Как-то он смог этого добиться, что-то сделал, что я стала доверять ему. Он полностью завладел частью меня, той частью, что даже не доступна Пику, потому что Пик только заполняет эту часть, когда мы видимся, а Деклан находится в моем сердце, душе, разуме постоянно.
Я слышу всплеск воды, и когда открываю глаза, то вижу, как обнаженный Деклан шагает в ванну, я продвигаюсь немного вперед, чтобы у него было достаточно места, расположиться позади меня. Когда Деклан усаживается, он заключает меня в объятия, проводя рукой по влажным волосам, я же провожу руками по его ногам и отклоняюсь назад, вжимаясь в него.
— Наклонись вперед, — говорит он, и я делаю это. Деклан начинает массировать мою поясницу. — Хорошо?
— Очень хорошо, — говорю я ему. У меня сейчас сильные боли в животе, такие же, как и те, что заставили меня обратиться к врачу, неделей ранее. Деклан стал очень волноваться за меня, когда проснулся среди ночи и нашел меня, спящей в ванне, полной воды. Он настоял на том, чтобы мы позвонили доктору, и она прописала какие-нибудь обезболивающие, но с того момента, как я узнала, что беременна, я больше не могу принимать их, потому что они могут повлиять на развитие ребенка и навредить ему. Поэтому большую часть времени, я провожу в теплой ванне, которая помогает облегчить мое болезненное состояние. Доктор сказал, что при беременности с диагнозом «эндометриоз» это привычное действие.
— Я не могу пережить,
— Я не хочу уходить, Деклан. Не хочу.
— Не уходи. Останься тут со мной. Я не могу нормально соображать, когда ты с ним.
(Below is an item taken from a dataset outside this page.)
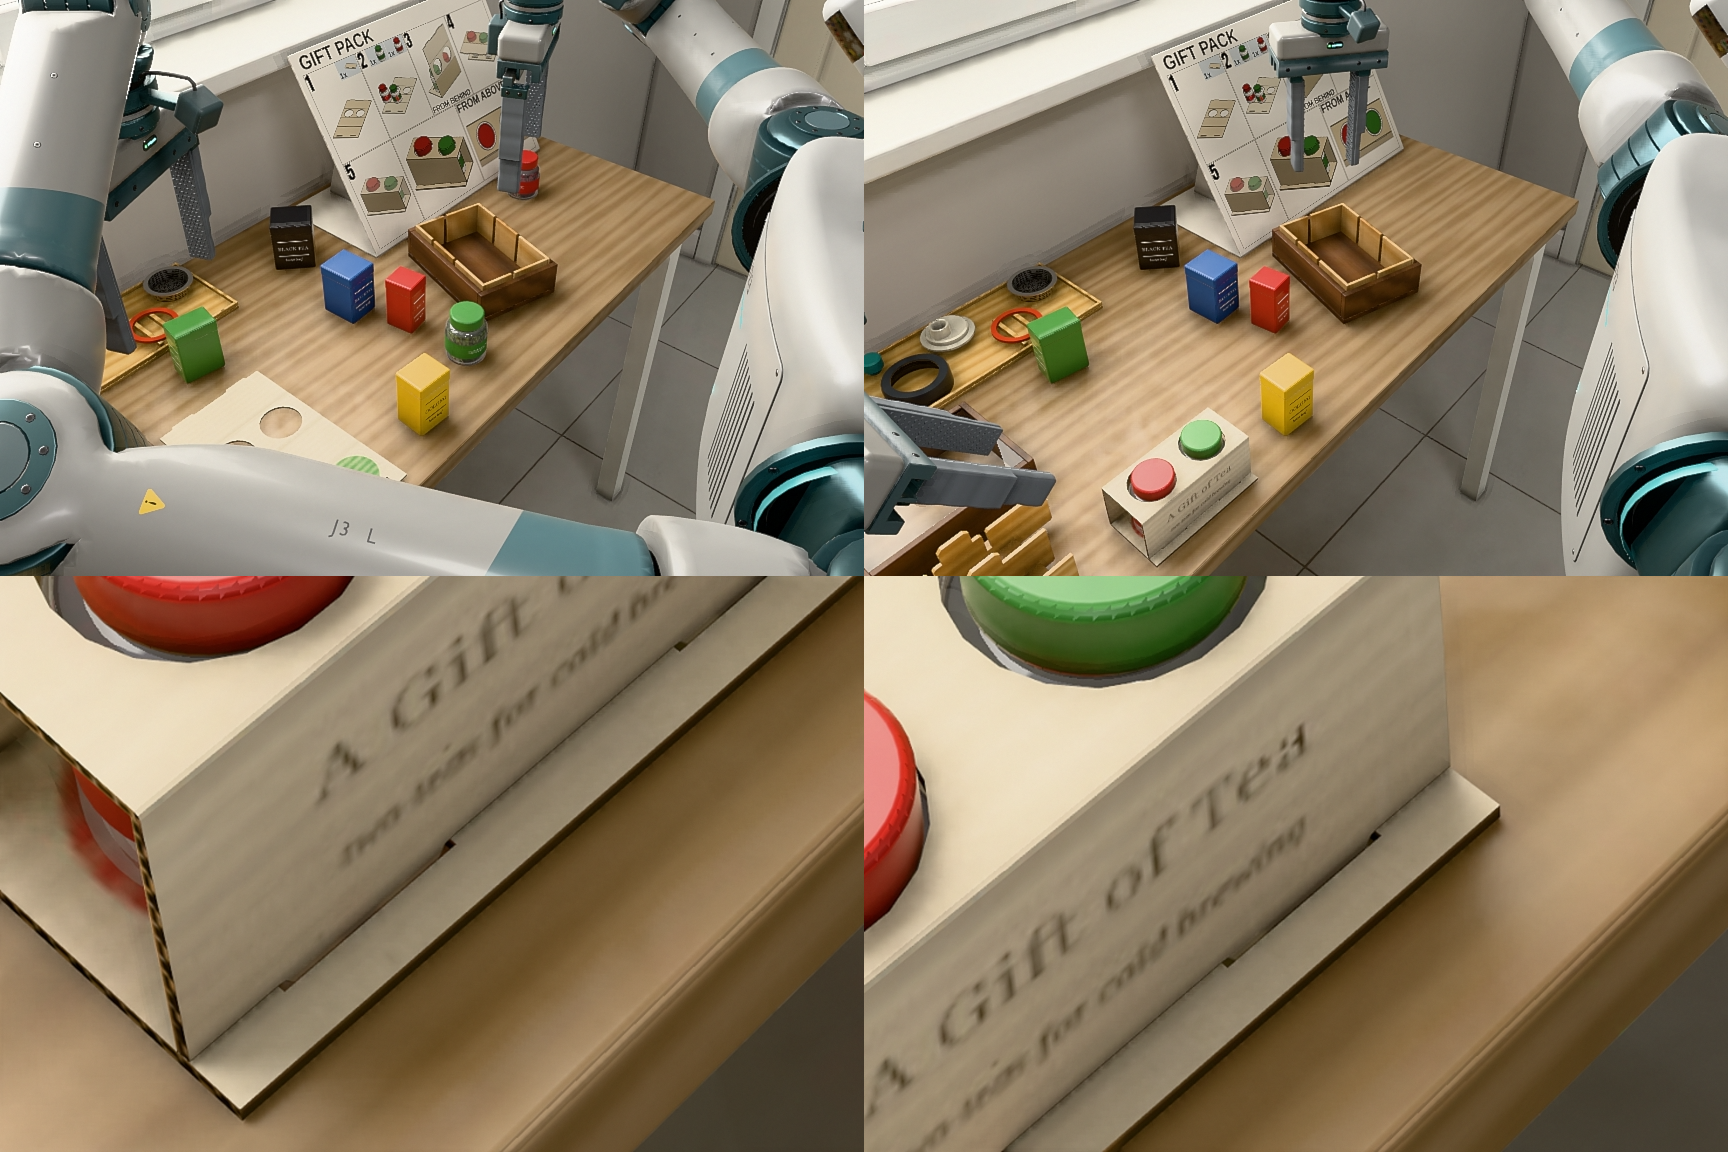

Подтягивая колени к груди, я оборачиваю руками ноги, произнося просьбу:
— Поговори со мной, поговори.
Я нуждаюсь, чтобы он что-то говорил, мне необходимо избавиться от печали, которая постепенно поглощает меня.
— О чем ты хочешь, чтобы я рассказал тебе?
— Расскажи мне о твоем доме в Шотландии. На что он похож? Какой он?
Он притягивает меня ближе к своей твердой груди, хватает губку и нежно проводит по моим рукам и спине.
— Большее количество времени там дождливо, — начинает он, я опускаю голову на его крепкий и сильный бицепс. — Зеленые холмы испытывают недостаток солнечного света. Но пейзаж в сельской местности там восхитительный.
— Так твой дом находится в сельской местности?
Он проводит губкой по моей шее, затем по груди, отвечая:
— Да. Это к югу от Эдинбурга в Галашилсе.
— Как там? Как выглядит твой дом? — я продолжаю задавать вопросы, сидя с закрытыми глазами, наслаждаясь его голосом и прикосновениями.
— Особняк называется «Брауншвейнг Хилл». Он был построен в середине девятнадцатого века, дом выполнен в неоклассическом стиле викторианской эпохи, но он полностью отреставрирован пару лет назад.
— Но все-таки ты здесь.
— Да, знаю.
— Ты хоть раз там ночевал?
— Нет, я нанял кое-кого, чтобы присматривал за местом, но я там толком не останавливаюсь, — отвечает он мне.
— Так зачем тогда ты его купил?
— Потому что после того, как отец продал это место, чтобы перебраться на постоянное местожительство в Нью-Йорке, я почувствовал, что у меня больше нет связи с моей матерью, — когда он говорит это, я резко открываю глаза и смотрю на него.
— Она там похоронена?
— Да, — бормочет он.
— Так ты купил особняк, чтобы быть ближе к ней?
Он кивает и смотрит на меня, затем целует меня в лоб и продолжает свой рассказ.
— Тебе там очень понравится. Шесть акров спокойствия и тишины, плюс ко всему этому потрясающий вид на реку Туид.
— Расскажи мне еще.
— Там огромный сад и красивая пещера, которая полностью построена из шлака.
— А там много цветов?
Он бросает губку в воду и оборачивает руки вокруг меня, кладет голову мне на плечо, вздыхая:
— Да, любимая. Там миллионы красных и лиловых цветов.
— Лиловых? — спрашиваю я, сразу мысленно возвращаясь к воспоминаниям о лиловых стенах в детской много лет назад.
— Ммм хмм.
— Я не люблю лиловый цвет, — тихо бормочу я.
— Тогда мы уберем лиловые цветы, — тут же говорит он.
Я хихикаю, и затем он спрашивает:
— Ты никогда не говорила мне, какие твои любимые цветы.
Я не спешу, даже хотя и знаю ответ, но одна мысль об этом сжимает мое горло. Но все же я произношу:
— Маргаритки. Я люблю розовые.
— Маргаритки? — удивленно спрашивает он. — Такой простой цветок. Я думал, какие-то шикарные.
— Почему это?
— Ты выглядишь как девушка, которой нравятся изящные вещицы, — просто отвечает он, отклоняясь назад и утягивая меня за собой.